Sunday, May 27, 2012

Plotting Music

image courtesy of albanykidsoutandabout.com


Plotting music, he thought. I need plotting music.
He selected Beethoven's Symphony No. 7...
-Artemis Fowl, The Time Paradox

It's difficult to write, whether your medium of choice be poems, short stories, plays, or novels. As a result, this is one question writers are often asked: "Do you have any tricks for writing?"

There are many different ways of gearing yourself up to write, so different writers approach this question differently. Some writers hate having music on while they are working, while others suggest listening to certain types of music.

Personally, I tend to favour different types of music for different stages of the writing process. I prefer movie soundtracks and flute music while writing, as they provide scope for daydreaming, describing, and outlining. When in the editing and revising stages, I turn to harp and folk music(such as ballads) because of its traditional format and strict rhyme.

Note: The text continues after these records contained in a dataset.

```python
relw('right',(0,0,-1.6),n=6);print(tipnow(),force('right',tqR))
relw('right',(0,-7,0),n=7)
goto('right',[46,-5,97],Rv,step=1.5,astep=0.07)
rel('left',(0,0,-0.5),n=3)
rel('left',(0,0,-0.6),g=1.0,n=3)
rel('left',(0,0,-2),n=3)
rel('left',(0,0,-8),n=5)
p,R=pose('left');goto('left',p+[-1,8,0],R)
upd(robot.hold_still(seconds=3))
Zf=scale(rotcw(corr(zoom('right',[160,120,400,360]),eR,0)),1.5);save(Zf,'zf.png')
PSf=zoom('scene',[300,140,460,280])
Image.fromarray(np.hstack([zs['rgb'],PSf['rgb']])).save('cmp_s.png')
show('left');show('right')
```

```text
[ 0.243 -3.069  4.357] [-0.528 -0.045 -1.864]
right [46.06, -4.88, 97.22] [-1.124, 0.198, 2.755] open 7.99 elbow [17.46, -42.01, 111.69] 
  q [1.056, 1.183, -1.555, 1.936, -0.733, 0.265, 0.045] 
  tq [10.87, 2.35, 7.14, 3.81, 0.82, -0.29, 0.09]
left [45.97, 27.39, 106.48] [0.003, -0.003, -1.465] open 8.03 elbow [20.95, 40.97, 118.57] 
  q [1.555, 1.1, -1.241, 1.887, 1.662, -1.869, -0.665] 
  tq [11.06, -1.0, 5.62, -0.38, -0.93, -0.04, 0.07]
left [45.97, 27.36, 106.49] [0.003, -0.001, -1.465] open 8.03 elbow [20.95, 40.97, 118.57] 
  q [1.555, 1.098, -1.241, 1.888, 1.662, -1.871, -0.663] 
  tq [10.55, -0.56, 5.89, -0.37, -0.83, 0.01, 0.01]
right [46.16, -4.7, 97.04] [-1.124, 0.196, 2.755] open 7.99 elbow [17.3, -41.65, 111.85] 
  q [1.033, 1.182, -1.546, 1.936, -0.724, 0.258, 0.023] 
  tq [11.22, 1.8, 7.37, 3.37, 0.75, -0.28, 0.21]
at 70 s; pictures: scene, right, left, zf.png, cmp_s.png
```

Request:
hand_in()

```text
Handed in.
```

my writing album playlist:
R. Carlos Nakai- Feather, Stone and Light
Great Composers Series: Georges Delerue
Howard Shore-The Lord of the Rings soundtracks
Danny Elfman-Alice In Wonderland soundtrack
Danny Elfman-Charlie and the Chocolate Factory soundtrack

my editing album playlist:
Kate Rusby-Sleepless
Loreena McKennit- Live in Paris and Toronto
Derek Bell- The Mystic Harp
Enya
Celtic Woman- Songs from the Heart


Do you listen to music during any step of your writing process? If you do, what are your favourite songs to listen to?

Friday, May 25, 2012

Wicked Lovely by Melissa Marr

cover courtesy of Wikipedia


This book was recommended to me by more than one person as a good urban fantasy story. Since I am in the process of finishing an urban fantasy novel, I was interested in reading Wicked Lovely by Melissa Marr. However, I found this book to be anything but a lovely read.

Summary:
Aislinn has always been able to see the faeries that cavort through Washington D.C. She sees their sport- and their crimes. But none of the faeries has ever spoken directly to her. When one named Keenan takes human form and accosts her inside her favourite comic book store, it turns out that he's the Summer King, and he wants her to join him as his queen. She rebuffs him, but he shows up at her school as an exchange student. He continues to pressure her to join him, and finally she consents to attend a local carnival with him in the hopes that he will eventually stop asking. However, he tricks her into downing a magical drink that will change her, slowly but surely, into a fey. Angry that he would force her to drop her life and her budding relationship with her friend Seth, Aisilinn is determined to foil his plans.

I have a couple of reasons that explain my dislike of this novel.
One reason lay in the way that most of the characters were skeletal stereotypes- the evil queen, the protective grandmother...Marr seemed to cherrypick her idea of teenage "cool" people to flesh out Aislinn's school friends, and the lesser faeries. Even Aislinn seems to have no personality apart from her boyfriend, her ability to see faeries, and her schoolwork. Also, every character seemed to possess unearthly beauty- even the humans. The only semblance of fleshed-out characters are Donia, Keenan's best friend who was once human, but failed the test to become the Summer Queen and is now a Winter Girl, and Seth, Aislinn's artistic best friend.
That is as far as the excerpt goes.